We’re just days away from Election Day and it feels like at least two of the albums I picked this week came out today on purpose (one of them definitely did). Times like these are scary, but they also often result in a lot of great music and that’s been true all year. This week is of course no exception.

Check out my picks below. What was your favorite release of the week?

Hope Sandoval
Hope Sandoval and the Warm Inventions - Until the Hunter (Tendril Tales)
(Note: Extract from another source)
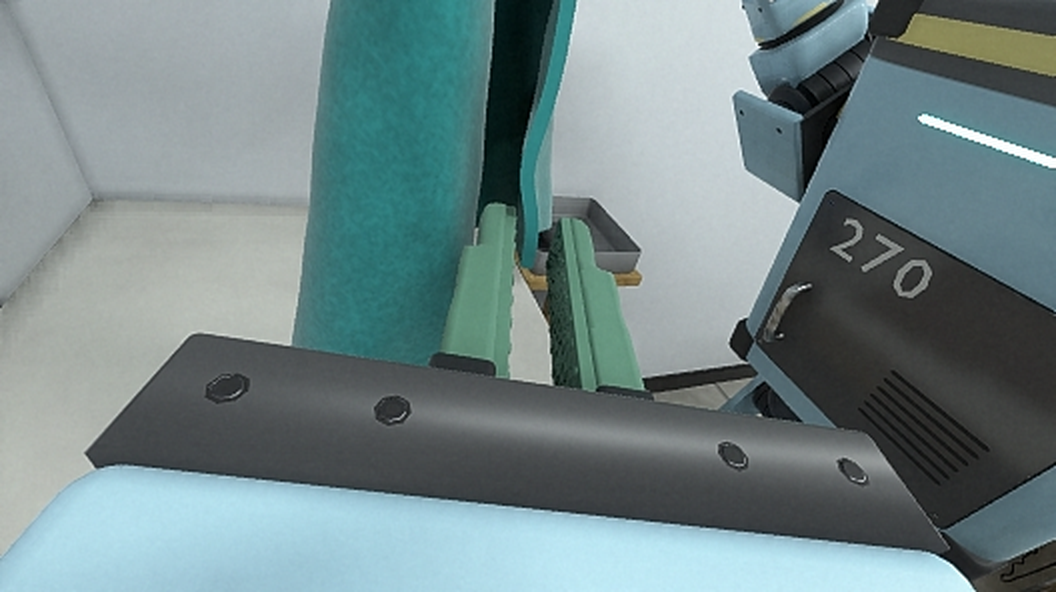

Back in 2013, Mazzy Star put out their first album since the ’90s, which had them in great form and showed they could easily compete in real time with Beach House, Marissa Nadler and the other dreamy modern artists they influenced. Now singer Hope Sandoval returns with her first full-length since that album, Until the Hunter, the first album with her Hope Sandoval and the Warm Inventions project (which also includes My Bloody Valentine’s Colm Ó Cíosóig) in seven years. Once again, she reminds you how many artists she’s paved the way for while sounding as relevant as those artists. The 9-minute opener “Into the Trees” kind of beats Lana Del Rey’s Honeymoon at its own game. This time she’s even got two modern artists on the album: Mariee Sioux and Kurt Vile. Mariee has opened for Mazzy Star on tour and is clearly influenced by Hope, and while Kurt Vile’s sound is rather different, they manage to find the perfect middle ground of their styles for their duet on “Let Me Get There.” As you’d expect from Hope, the album is somewhere between folk and dream pop, always haunting, and very psychedelic. Hope’s voice sounds just like it did in the ’90s, but the songs don’t feel dated to that decade. If you didn’t know any better, you might mistake parts of the album for a lost ’60s psych-folk LP and other parts for a brand new band. That’s not really surprising at all — Hope and Colm’s new playlist of the music they’ve been listening to includes ’60s cult folk hero (and past collaborator) Bert Jansch as well as new, underground artists like Ora Cogan and Daydream Machine. The Warm Inventions are Beach House fans too. That contrast between having one foot in the very old and one in the very new is part of why Hope’s music remains so essential. Like Mazzy Star’s comeback album, Until the Hunter feels classic and fresh at the same time.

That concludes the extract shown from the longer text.